Los sasánidas se mostraron recelosos. Les habían dicho que sólo permitiesen el paso a una partida de jinetes romanos que se dirigieran al norte gritando «victoria de Sapor», y ya había pasado una. No obstante, se retiraron y los dejaron pasar, con sus oscuros ojos lanzando miradas fulminantes y las manos prestas sobre sus armas.

Máximo y los demás continuaron cabalgando. No demasiado deprisa, para no dar la impresión de que estaban huyendo, y tampoco demasiado despacio, no fuese a parecer que estaban alardeando de algo. Así que, reprimiendo por completo su instinto de supervivencia, marcharon a un trote suave.

Tras ellos, un jinete solitario había atravesado la planicie con las anchas ropas ondeando al viento y el caballo levantando nubes de polvo con sus cascos. Espoleaba su montura en dirección al piquete persa. Hubo gritos y gesticulaciones. Los orientales dieron un taconazo en los flancos de sus monturas. Y el piquete entonó un alarido agudo y ululante. La persecución había comenzado.

Con esfuerzo, Máximo y los demás abandonaron al galope el valle de lágrimas. No vieron cómo Valeriano, Ballista y los demás comites eran derribados de sus monturas y después, ensangrentados y llenos de polvo, llevados a empujones al cautiverio. No tuvieron tiempo de echar una ojeada al resto del ejército romano destinado a la campaña en el este, rodeado y desesperado en la colina. Tenían a su espalda a una buena partida de la caballería ligera sasánida, a sólo un par de tiros de flecha de distancia. Cabalgaron sin tregua hacia las colinas del noroeste.
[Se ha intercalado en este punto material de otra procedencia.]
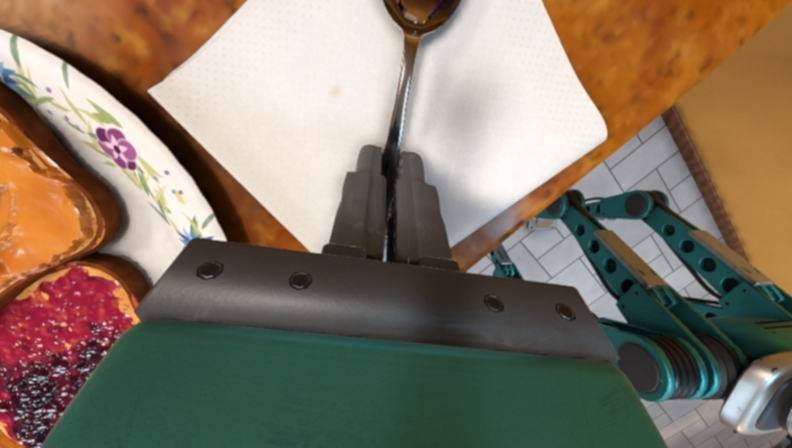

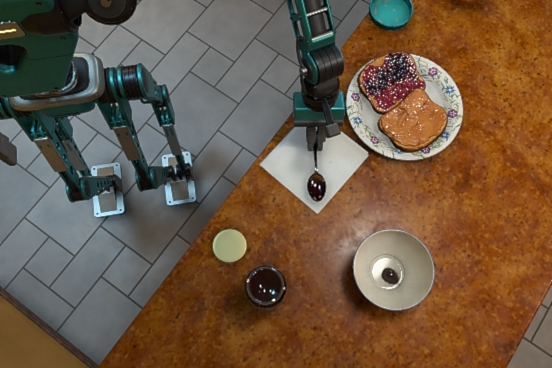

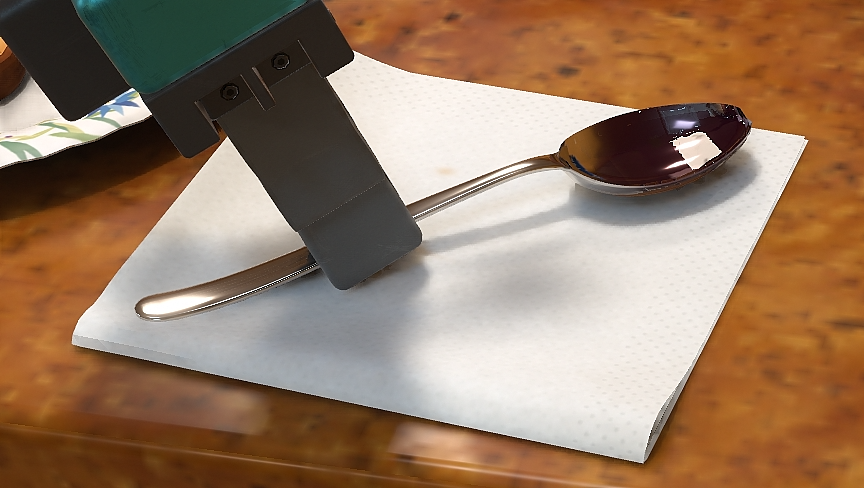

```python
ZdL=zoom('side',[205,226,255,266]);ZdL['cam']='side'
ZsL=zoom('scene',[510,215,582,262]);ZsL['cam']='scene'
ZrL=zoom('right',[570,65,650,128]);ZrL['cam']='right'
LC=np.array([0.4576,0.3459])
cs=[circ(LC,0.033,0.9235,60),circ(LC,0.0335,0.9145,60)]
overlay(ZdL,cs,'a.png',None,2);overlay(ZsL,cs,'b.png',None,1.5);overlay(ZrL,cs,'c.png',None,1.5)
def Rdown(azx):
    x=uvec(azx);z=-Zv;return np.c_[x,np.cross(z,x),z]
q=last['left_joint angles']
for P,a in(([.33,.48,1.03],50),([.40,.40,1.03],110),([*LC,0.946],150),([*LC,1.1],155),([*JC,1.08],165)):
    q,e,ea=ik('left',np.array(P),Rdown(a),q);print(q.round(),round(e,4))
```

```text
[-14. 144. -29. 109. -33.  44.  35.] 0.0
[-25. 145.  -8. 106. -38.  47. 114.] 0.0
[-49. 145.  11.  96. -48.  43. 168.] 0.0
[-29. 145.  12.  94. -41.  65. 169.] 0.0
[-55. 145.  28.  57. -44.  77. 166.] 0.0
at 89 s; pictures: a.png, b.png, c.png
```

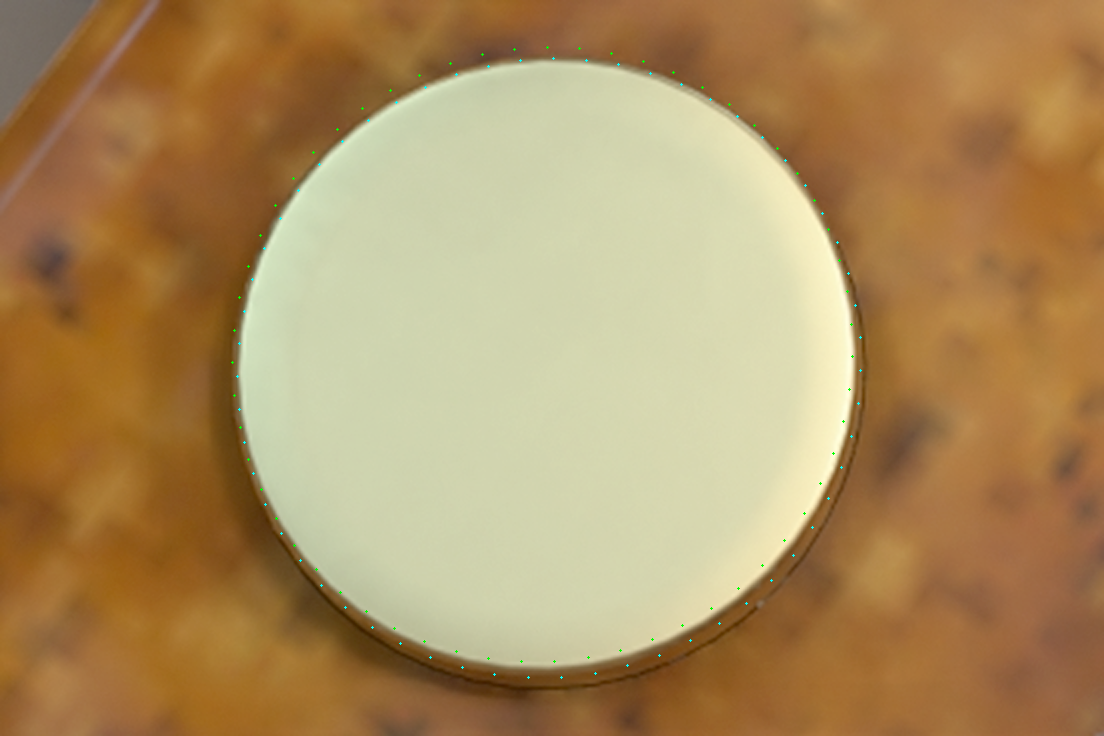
La oscuridad los salvó. Pareció que tardaba una eternidad en llegar y después, de pronto, cayó. Una noche oscura, muy oscura; la noche anterior a la luna nueva. Calgaco, a quien Ballista había decidido poner al mando, les había ordenado retroceder hacia el sudeste. Al cabo de un rato encontraron un lugar donde pernoctar. Se trataba de un terreno de colinas ondulantes que a veces se elevaban formando montañas. En el flanco de una de éstas corría una hondonada lo bastante ancha y profunda para ocultar a once hombres y sus caballos. Había un pequeño arroyo por las cercanías. Mientras almohazaba a Pálido, la montura que Ballista le había confiado, Máximo aprobó la elección del caledonio. Con las manos metidas en faena, intentaba no pensar en el dueño del capón, en el que había sido su amo y ahora era su patronus, en el amigo al que había dejado atrás.

A la mañana siguiente, Máximo se despertó con el sonido de las esquilas de cabras. Pese a los muchos años transcurridos desde que lo habían sacado de su Hibernia natal como esclavo y vendido en tierras meridionales, de alguna manera las esquilas de las cabras seguían resultándole exóticas. Aunque extrañas para él, solían resultarle tranquilizadoras, y le hablaban de un suave e intemporal orden mediterráneo. Pero aquella mañana no lo eran. Se estaban acercando.

Al mirar a su alrededor, Máximo vio que todos sus compañeros excepto el viejo Calgaco seguían durmiendo. El caledonio, tendido sobre el terreno, observaba por encima del borde de su escondite. Máximo se arrastró gateando hasta situarse a su lado y dio un rápido vistazo por encima del terreno. Era un rebaño pequeño, de no más de veinte cabezas, desplegado tras el animal cabecilla. Se dirigían al arroyo para beber. El paso decidido del cabecilla del rebaño los llevaría justo al lado de la hondonada, y proporcionaría al cabrero una vista perfecta de los fugitivos.

Máximo se sorprendió cuando Calgaco le indicó con un gesto que se desplazase hasta el otro extremo de la hondonada. Las cabras estaban cerca, el tintineo de sus esquilas ya se oían bien. Al pasar por delante de Máximo, dos o tres soldados dálmatas se desperezaron. Les hizo un gesto para que guardasen silencio. Después, en posición, volvió su mirada a Calgaco.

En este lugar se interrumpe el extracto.